Event summary combining transcript, slides, and related documents.

Logotype for GEN Restaurant Group Inc

Q2 2025 earnings summary

23 Nov, 2025

Executive summary

  • Revenue for Q2 2025 increased 2.2% year-over-year to $55 million, driven by new restaurant openings, including the first international location in South Korea.

  • Opened seven new restaurants in the first half of 2025, with two more in July, totaling nine year-to-date and reaching 52 locations; seven more are under development for year-end.

  • Despite macroeconomic pressures such as tariffs, inflation, and immigration enforcement, the value-focused experiential dining model continues to drive long-term growth and profitability.

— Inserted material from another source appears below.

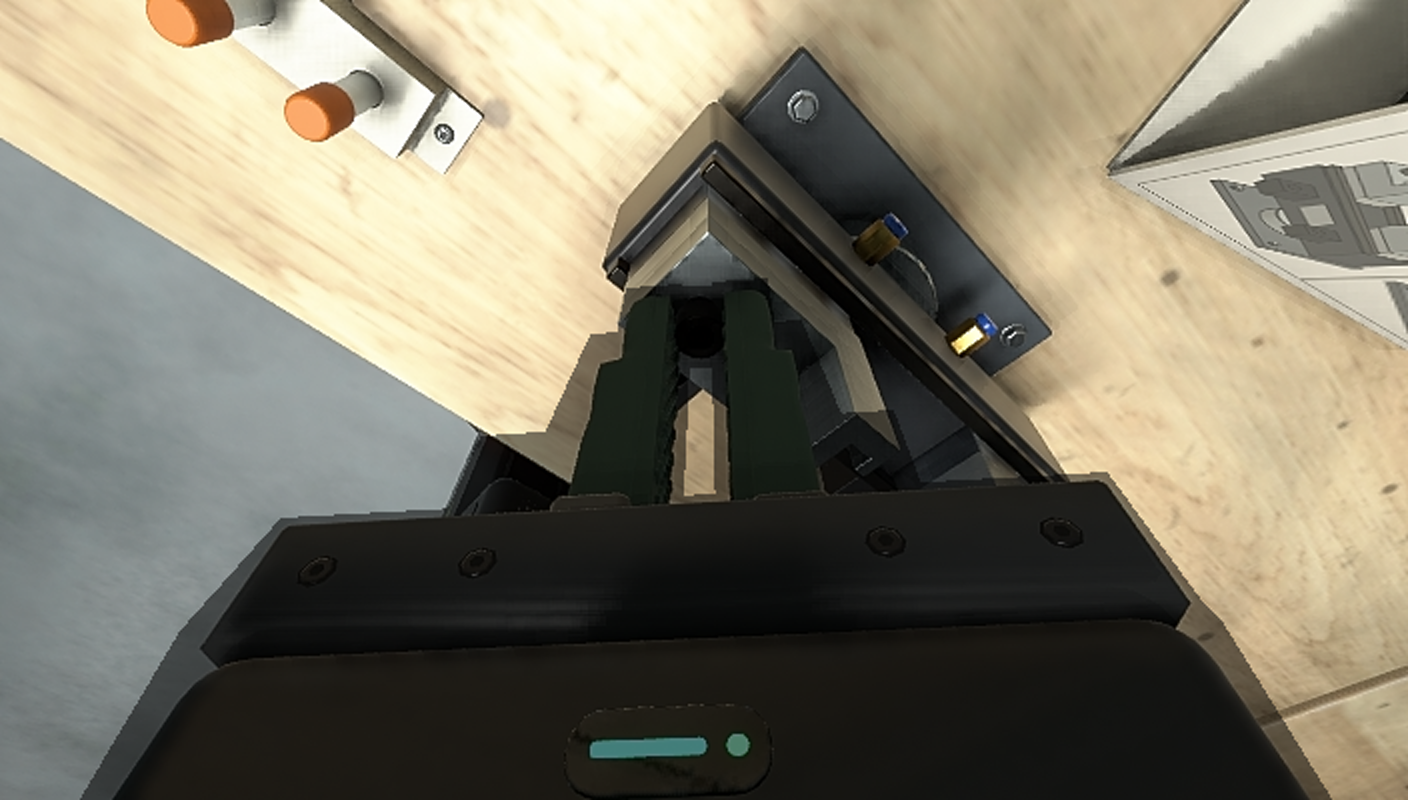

  • Restaurant operations adapted quickly to adverse conditions, with sales and cost improvements seen in late July.

  • Net loss attributable to Class A common stockholders was $0.3 million in Q2 2025, down from net income of $0.3 million in Q2 2024.

Financial highlights

  • Total revenue for Q2 2025 was $55 million, up 2.2% year-over-year, with adjusted EBITDA of $1.9 million (3.4% margin), down from $4.9 million (9.1% margin) in Q2 2024.

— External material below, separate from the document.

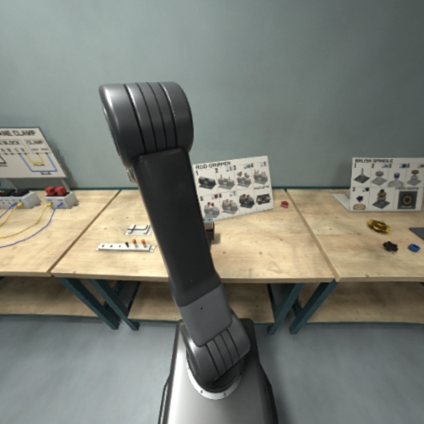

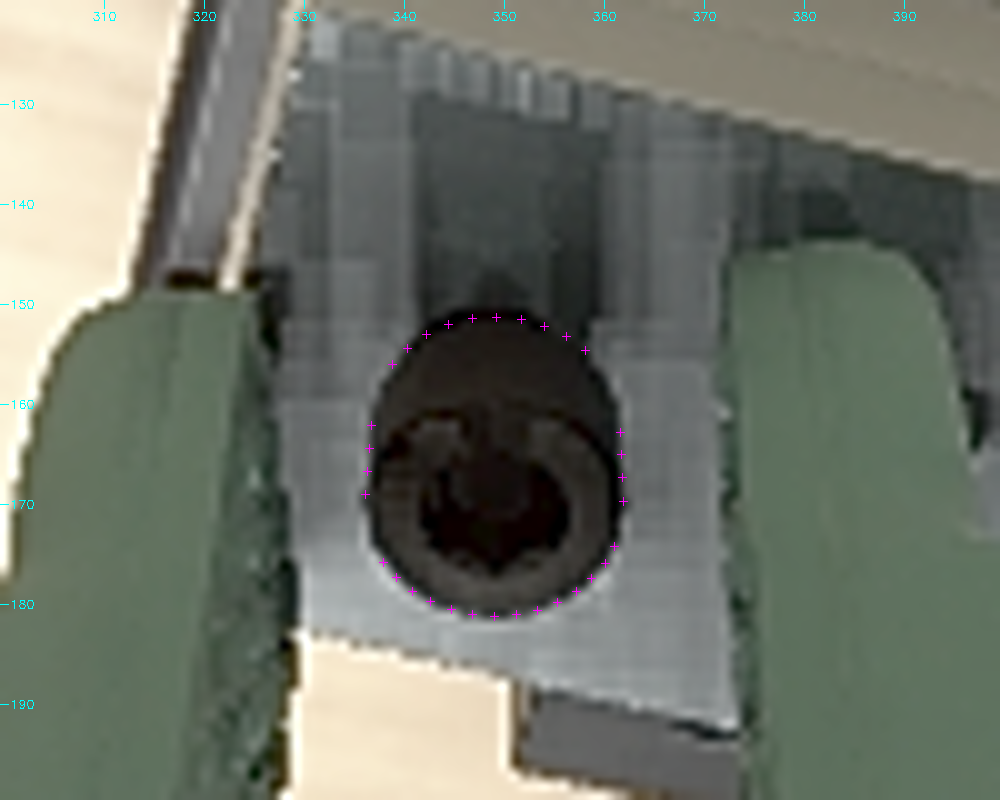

  • Restaurant-level adjusted EBITDA was $9 million (16.3% margin), down from $10.2 million (19.0% margin) in Q2 2024.

  • Net loss before income taxes was $1.8 million ($0.05 per share), compared to net income of $2.1 million ($0.06 per share) in Q2 2024.

  • Comparable restaurant sales declined 7.2% in Q2 2025.

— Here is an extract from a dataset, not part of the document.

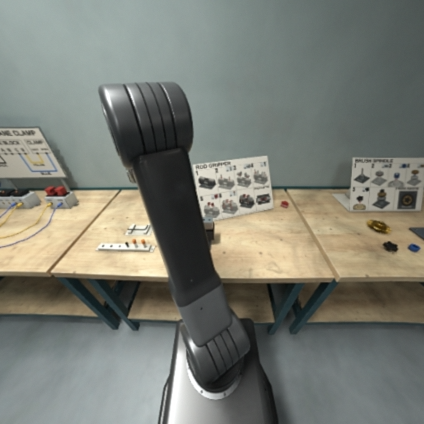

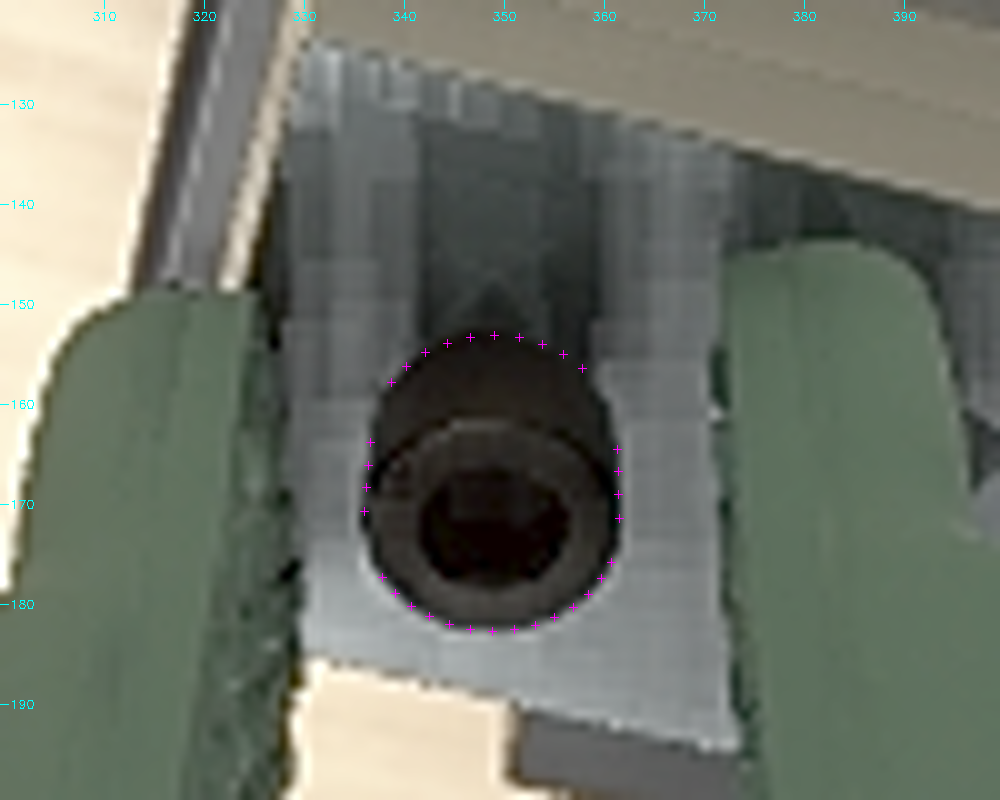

  • Cash and cash equivalents were $9.6 million as of June 30, 2025.

Outlook and guidance

  • On track to exceed the target of 12–13 new restaurant openings in 2025, with seven more under development.

  • Four-wall margin guidance remains at 17%-18% for the year, with no revisions despite a challenging quarter.

  • Management targets new restaurant payback periods of less than 3 years (33–40% ROI) and expects to complete construction of seven more restaurants by year-end 2025.

  • Operational efficiencies and automation, including AI tools, are expected to further benefit margins in Q3.

  • Cash on hand and operating cash flows are expected to be sufficient to fund obligations and capital needs for the next 12 months.